Not really.
By the time a driver gets into F1 he is certainly one of the best in the world so even the ones fans like to slag off are super exceptional. It varies a bit from year to year but most years in my experience, I started part time in 1974 and full time from 1976 to 2009, the difference between the cars exceeded that between the drivers, so pretty well any of them were good enough to be world champion, they only needed to be better than their team mate if they were in the best car.
My responsibility was the concept design of the car, mainly aero, and getting the best setup at the circuit. I did all the testing and the car setup for the race.

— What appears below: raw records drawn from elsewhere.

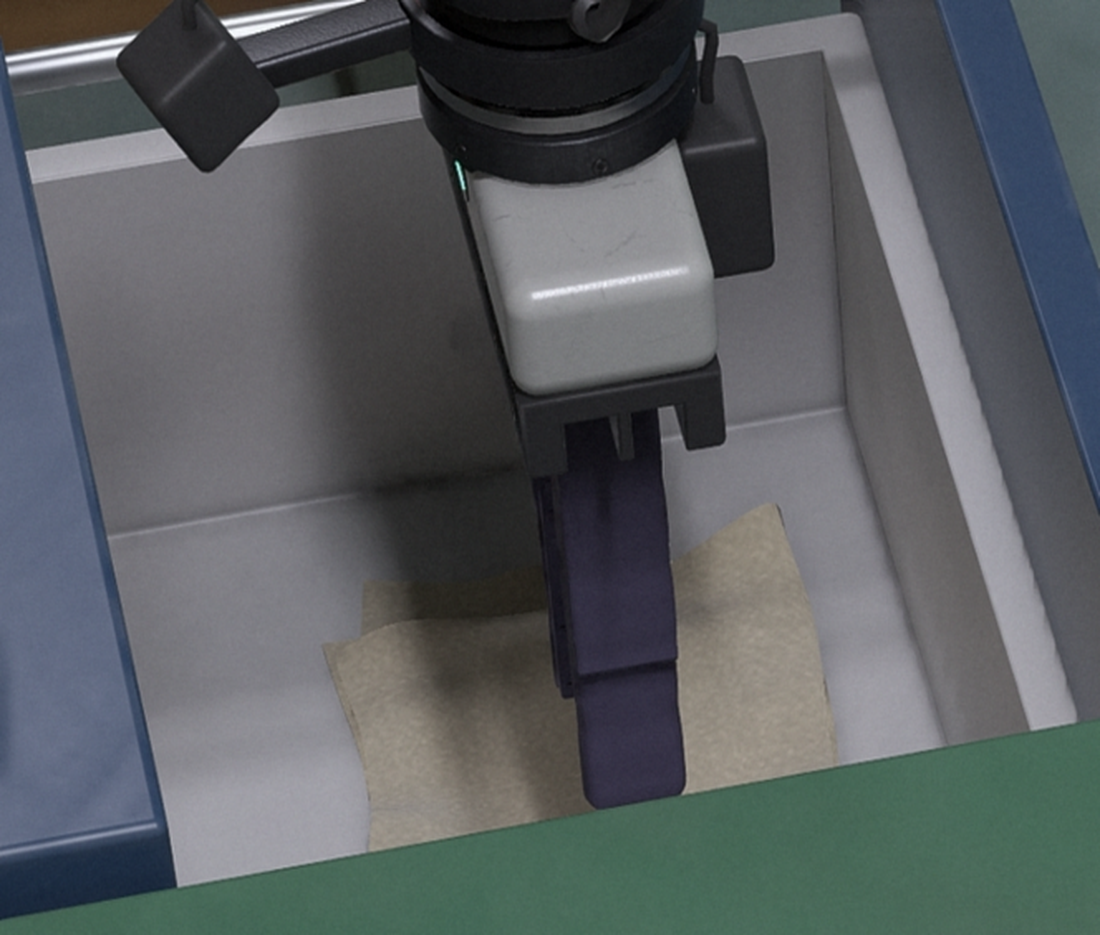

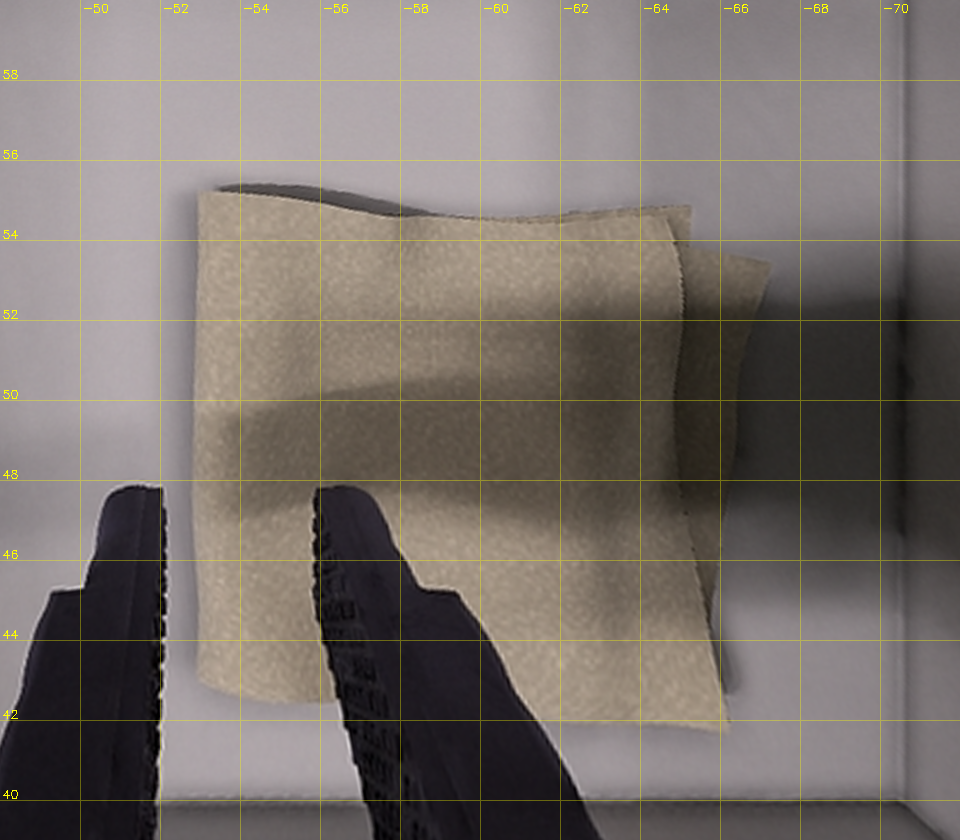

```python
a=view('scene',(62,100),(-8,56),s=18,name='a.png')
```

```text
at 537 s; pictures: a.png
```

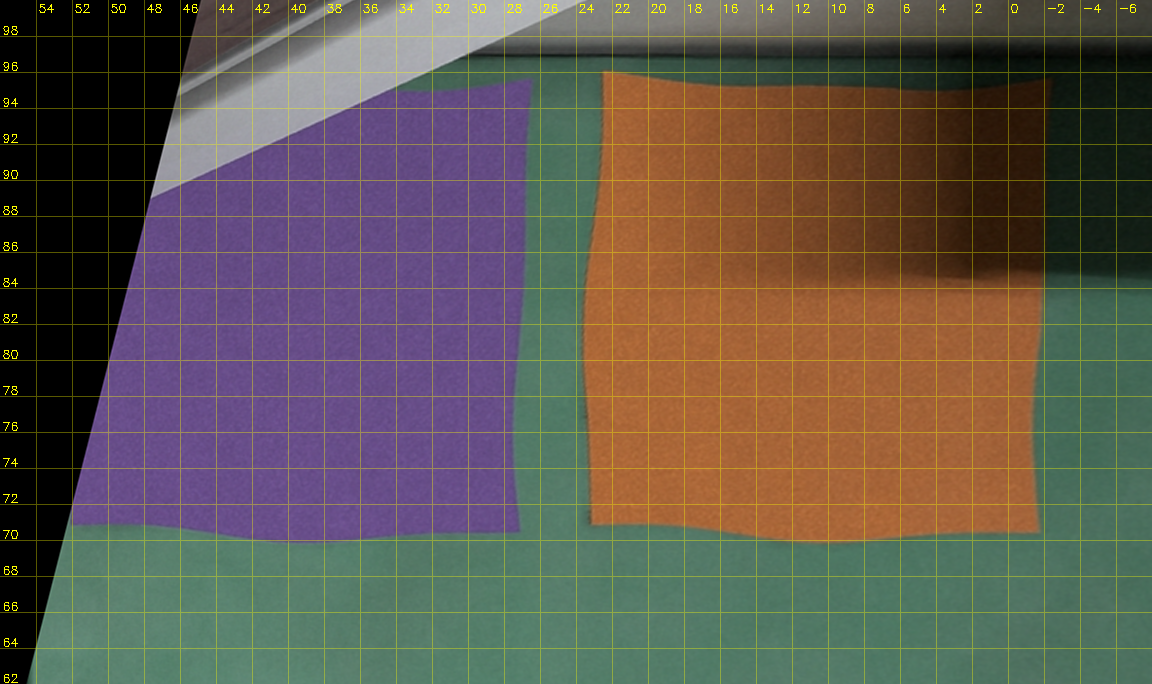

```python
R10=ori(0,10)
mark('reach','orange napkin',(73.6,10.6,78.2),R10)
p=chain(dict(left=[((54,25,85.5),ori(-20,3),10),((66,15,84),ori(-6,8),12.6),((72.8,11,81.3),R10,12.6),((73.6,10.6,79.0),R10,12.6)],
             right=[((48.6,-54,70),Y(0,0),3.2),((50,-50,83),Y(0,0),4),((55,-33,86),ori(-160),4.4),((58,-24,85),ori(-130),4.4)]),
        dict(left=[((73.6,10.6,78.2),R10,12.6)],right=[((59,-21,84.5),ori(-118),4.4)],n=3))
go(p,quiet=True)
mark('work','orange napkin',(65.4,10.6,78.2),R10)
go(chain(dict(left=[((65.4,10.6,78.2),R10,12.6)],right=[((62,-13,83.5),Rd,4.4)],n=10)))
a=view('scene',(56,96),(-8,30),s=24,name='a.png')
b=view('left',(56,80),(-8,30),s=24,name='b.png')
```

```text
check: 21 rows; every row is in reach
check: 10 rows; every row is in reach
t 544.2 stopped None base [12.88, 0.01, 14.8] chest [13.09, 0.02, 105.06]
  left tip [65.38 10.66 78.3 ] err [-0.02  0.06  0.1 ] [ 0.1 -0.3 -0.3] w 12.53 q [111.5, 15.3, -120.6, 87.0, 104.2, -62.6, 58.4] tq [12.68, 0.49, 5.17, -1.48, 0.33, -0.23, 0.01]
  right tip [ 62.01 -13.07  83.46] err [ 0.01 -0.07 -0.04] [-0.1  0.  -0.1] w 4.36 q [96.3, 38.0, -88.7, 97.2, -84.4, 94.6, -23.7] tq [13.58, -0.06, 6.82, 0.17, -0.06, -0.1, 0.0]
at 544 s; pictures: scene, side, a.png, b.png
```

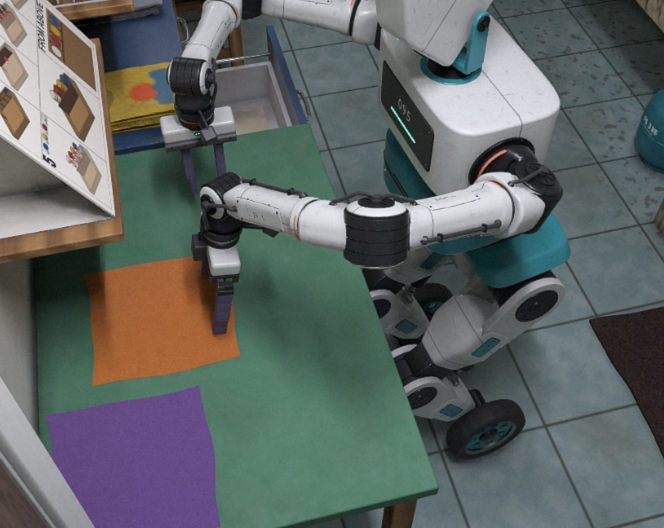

Getting the best setup is all about optimising the suspension to fly the car at the optimum ride height through the most important corners and getting the tyre temperature as near to optimum for as much of the grip limited part of the corner as possible.
It was me not the driver who achieved this and all the drivers I worked with were quick with the optimum setup and not a different one. Whenever one driver wanted a different setup to his team mate one was slower than the other.
Mind you I rarely had 2 drivers of identical talent in the team Jones and Reutemann had identical setups, for example and if one was quicker with a change the other would be happy to adopt it without trying. Mostly the better of the two was only a bit better but always was.
The reality is it is the drivers generally are as good at understanding the car as I would be at driving it - ie not very good.
F1 motor racing is not a good example of non-measurable human aspects IME, I suggest you find a more appropriate analogy
Amateur racing certainly has bigger human differences and even at quite a high level in single make formulae there are race engineers who concentrate on stuff they believe to be important but are not. Their teams don’t win however good the driver and the punters firmly believe all the cars are the same!